Yesterday, I had the opportunity to visit The Bethany School which is located in a slum right outside Nairobi. The children all come from homes of very little means. To give one prospective we visited a home of one of the kids who attends The Bethany School, the house was one room and smaller than most of our bedrooms. They do not have a toilet in the house and have to use a public toilet. The Bethany School was started by a teacher when 5 of his students were unable to pay anymore for their education. The Bethany School is completely free for the students. In addition, to the schools fees getting paid for the children get 3 meals a day, which other wise they might not get. There are about 400 kids and 20 teachers. The school is definitely not big enough for all the kids but the problem is to buy land is to expensive. The school gets support from The Watumull Family Children Fund. The founder Chitra Watumull Wright is actually a family friend of one of the girls on my semester. The Watumull Family Children Fund also provide sanitary napkins for girls so that they do not have to drop out of school when they get their period, which is very common for girls in Kenya do to embarrassment. The unitary kits last the girls 4 years and they also get a sex education talk which otherwise they would not relieve. Finally they give the boys a talk about the right way to treat women. We got to meet Chitra the founder when we went to the school and she helped to show us around.

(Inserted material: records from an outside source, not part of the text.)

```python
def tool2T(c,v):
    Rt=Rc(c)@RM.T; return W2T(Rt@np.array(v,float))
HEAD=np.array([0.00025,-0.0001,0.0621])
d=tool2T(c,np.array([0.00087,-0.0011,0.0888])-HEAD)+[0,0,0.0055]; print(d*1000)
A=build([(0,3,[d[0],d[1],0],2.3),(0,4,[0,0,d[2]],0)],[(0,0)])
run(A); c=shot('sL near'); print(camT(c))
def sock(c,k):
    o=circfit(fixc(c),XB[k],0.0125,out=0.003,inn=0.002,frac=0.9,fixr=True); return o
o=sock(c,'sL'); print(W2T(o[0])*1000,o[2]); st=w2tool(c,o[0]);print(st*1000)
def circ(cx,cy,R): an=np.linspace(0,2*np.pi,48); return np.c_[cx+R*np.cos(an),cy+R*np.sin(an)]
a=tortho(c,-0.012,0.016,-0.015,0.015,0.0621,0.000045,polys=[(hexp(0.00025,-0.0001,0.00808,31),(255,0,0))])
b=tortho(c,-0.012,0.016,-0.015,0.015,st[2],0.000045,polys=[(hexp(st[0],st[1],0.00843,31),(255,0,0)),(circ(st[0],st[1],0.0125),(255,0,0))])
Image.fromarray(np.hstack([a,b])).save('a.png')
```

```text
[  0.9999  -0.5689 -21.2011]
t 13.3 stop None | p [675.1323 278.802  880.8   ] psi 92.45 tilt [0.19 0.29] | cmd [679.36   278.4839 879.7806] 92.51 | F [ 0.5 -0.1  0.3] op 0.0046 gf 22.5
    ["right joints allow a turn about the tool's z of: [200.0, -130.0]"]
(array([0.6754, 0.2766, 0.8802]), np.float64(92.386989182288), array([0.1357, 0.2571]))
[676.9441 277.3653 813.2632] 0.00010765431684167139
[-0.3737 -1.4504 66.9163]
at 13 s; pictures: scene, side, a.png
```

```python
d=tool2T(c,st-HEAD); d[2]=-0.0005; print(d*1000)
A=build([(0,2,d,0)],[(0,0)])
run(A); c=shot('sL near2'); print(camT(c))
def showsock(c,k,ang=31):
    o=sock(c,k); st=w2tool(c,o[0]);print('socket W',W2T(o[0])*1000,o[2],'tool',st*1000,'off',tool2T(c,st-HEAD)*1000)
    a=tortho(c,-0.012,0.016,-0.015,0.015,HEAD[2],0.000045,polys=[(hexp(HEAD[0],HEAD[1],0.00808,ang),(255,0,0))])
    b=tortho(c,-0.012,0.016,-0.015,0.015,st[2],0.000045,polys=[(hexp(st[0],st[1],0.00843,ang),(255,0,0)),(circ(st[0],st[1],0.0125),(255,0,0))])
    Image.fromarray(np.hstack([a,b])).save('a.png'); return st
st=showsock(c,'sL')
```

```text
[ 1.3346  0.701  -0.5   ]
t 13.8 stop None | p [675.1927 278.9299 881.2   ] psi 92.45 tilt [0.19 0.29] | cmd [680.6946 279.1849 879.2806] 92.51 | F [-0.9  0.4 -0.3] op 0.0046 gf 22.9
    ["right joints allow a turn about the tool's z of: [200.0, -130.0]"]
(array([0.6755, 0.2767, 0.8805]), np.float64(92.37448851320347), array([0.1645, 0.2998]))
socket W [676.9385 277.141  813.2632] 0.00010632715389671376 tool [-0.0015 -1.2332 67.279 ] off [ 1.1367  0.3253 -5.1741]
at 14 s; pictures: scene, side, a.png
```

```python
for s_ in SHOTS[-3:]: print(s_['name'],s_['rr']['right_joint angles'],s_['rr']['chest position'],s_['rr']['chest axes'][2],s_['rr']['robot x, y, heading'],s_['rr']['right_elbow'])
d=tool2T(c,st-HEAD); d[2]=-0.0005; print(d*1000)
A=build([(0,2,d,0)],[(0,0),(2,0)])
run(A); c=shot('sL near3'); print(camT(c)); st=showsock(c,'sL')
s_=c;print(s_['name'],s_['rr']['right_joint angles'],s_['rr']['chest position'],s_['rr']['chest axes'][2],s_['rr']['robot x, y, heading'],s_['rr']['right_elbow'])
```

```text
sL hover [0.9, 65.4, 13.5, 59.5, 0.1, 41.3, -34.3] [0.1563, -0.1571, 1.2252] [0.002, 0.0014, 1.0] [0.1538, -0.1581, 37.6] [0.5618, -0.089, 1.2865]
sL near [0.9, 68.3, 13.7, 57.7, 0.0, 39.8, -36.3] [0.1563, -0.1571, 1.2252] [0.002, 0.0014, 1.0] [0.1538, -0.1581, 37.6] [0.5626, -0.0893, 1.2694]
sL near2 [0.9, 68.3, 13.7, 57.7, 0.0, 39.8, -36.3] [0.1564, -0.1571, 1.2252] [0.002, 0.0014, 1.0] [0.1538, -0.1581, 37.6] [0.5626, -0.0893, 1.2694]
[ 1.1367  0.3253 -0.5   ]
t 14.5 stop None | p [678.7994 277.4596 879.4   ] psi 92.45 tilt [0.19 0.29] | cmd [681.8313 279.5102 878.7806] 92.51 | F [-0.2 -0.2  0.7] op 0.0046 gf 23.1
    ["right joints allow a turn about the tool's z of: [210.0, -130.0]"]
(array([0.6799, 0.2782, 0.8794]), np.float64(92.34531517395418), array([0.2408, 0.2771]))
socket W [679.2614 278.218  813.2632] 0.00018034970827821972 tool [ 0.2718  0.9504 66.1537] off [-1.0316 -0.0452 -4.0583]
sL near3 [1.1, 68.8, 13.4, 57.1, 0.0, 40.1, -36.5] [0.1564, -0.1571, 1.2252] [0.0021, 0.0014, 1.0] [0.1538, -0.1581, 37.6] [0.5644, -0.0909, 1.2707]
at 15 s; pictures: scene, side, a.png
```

Schools in Kenya are closed for summer break which just started this week. This didn’t stop the kids from showing up to school yesterday to meet us. About 130 kids came to school on their day off to play with us. They greeted us with a song. After that we were paired up and split into different classrooms to read to the kids. After my friend read one book to them I decided to teach them songs that I learned in preschool and from my mom. The kids loved them and I had so much fun signing and dancing with them. Signing and dancing is such a huge part of Kenyan culture I was glad I could some songs from my own education. I also got to play with bubbles and jump rope with the kids.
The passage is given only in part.